September of 2020 marked Warehouse Circus's 30th anniversary but celebrations and Interrobang!? had to be postponed. The circus has weathered other crises. It's gone through periods of having no fixed abode and money problems that at one point led to an awareness raising non-stop 24-hour Circus-A-Thon in Garema Place. And it has survived the coronavirus.
Warehouse Circus has come a long way since it was formed in 1990. It's become a key arts organisation in the ACT regular funding and is an established part of the ACT cultural landscape.
While there are 17 performers in Interrobang!?, more than 400 people - children and adults - have been trained each week in circus skills at Warehouse Circus's two locations in Chifley and Kaleen. Some do it because they want to attend the National Institute of Circus Arts in Melbourne, others do it to build up a skill or simply for enjoyment. There are classes for people over 50 and for people with complex disabilities.
Warehouse Circus's artistic director Tom Davis says he worked with show directors Ashley Cox and Idris Stanton to ensure that Interrobang!? tied in with the anniversary: managing the pressure of expectations and exploring the legacy of what came before.
"There are sticky little notes from previous shows in this one," he says - people, acts, costumes, music.
There will be aerial acts, juggling, and more in what Davis says is an action-packed 55-minute show.

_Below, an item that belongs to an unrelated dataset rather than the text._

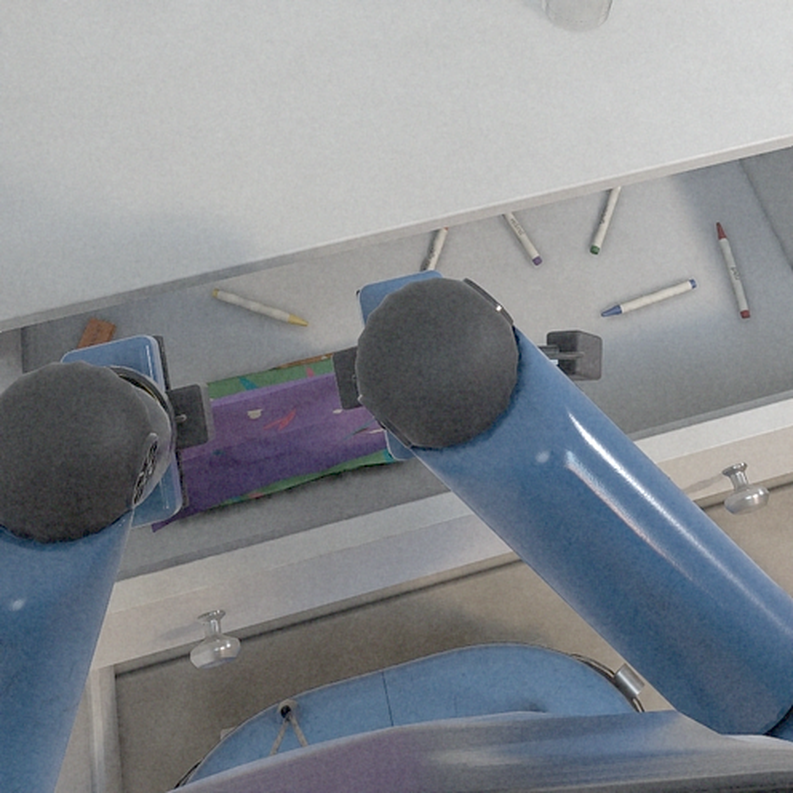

Canberra-born Davis quit gymnastics when he was "12 or 13 ... It wasn't for me''. He learned pass juggling and other skills and didn't leave until he moved to Melbourne in 2007 to study at the National Institute of Circus Arts.

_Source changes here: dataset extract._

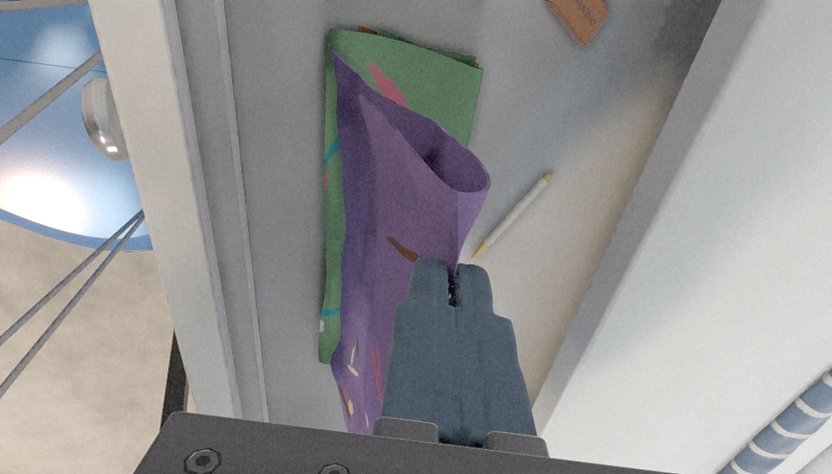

He's had an international performing career and returned to Warehouse Circus in 2008, working on and off as a trainer and production manager. In 2020 he became artistic director and was also acting executive director while Aleshia Johnson was on maternity leave.
Working in large part remotely from Melbourne, he helped steer the circus through the coronavirus, working with the staff to conduct online classes and raise funds.

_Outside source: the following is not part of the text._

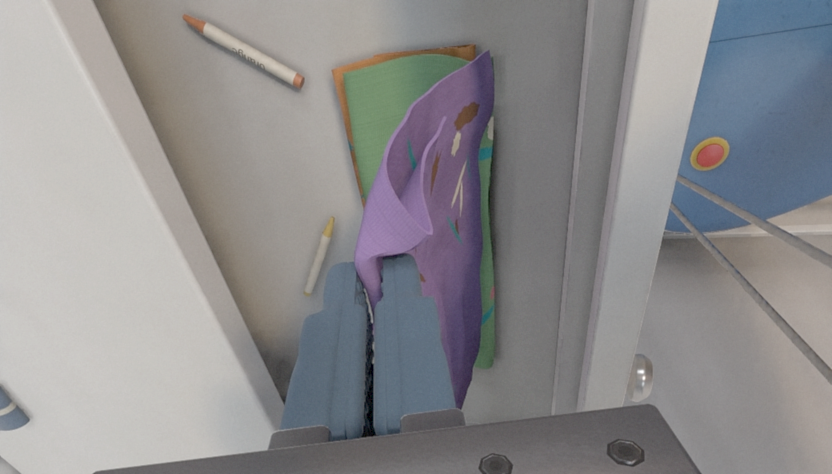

Karen Yaldren, a friend of Young, was 18 and in her final year of Copland College when she joined the circus, a few months after it began. Yaldren says Young, also a teenager, had been training with the Flying Fruit Fly Circus in Albury before moving to Canberra.
Young missed the circus and started Warehouse Circus at the Belconnen Community Centre with a three-month IMPACT grant and money from the Canberra Labor Club. Things grew from there.
Like Davis, Yaldren dropped gymnastics for circus, She found circus "a natural progression" in using many of the skills she had developed as well as learning new ones.
"I did lots of tumbling, stilt walking, club juggling with a lot of different people," she says.
She's worked as a trainer and administrator at the circus and says from the start she found it "the most inclusive environment I've ever seen".
"I'm passionate about what circus can do for young people," she says: giving them a voice, developing relationships and skills and autonomy, playing, working with others.
"All the things you're supposed to do to become an intelligent human."
Plans are afoot for more performances this year as well as celebrating three decades of Warehouse Circus in September. Better late than never.
Interrobang!? is on at Belconnen Arts Centre on January 30 and February 4 to 6 at 7pm and February 6 at 12.30pm. Tickets $20/$15. belcoarts.com.au/interrobang.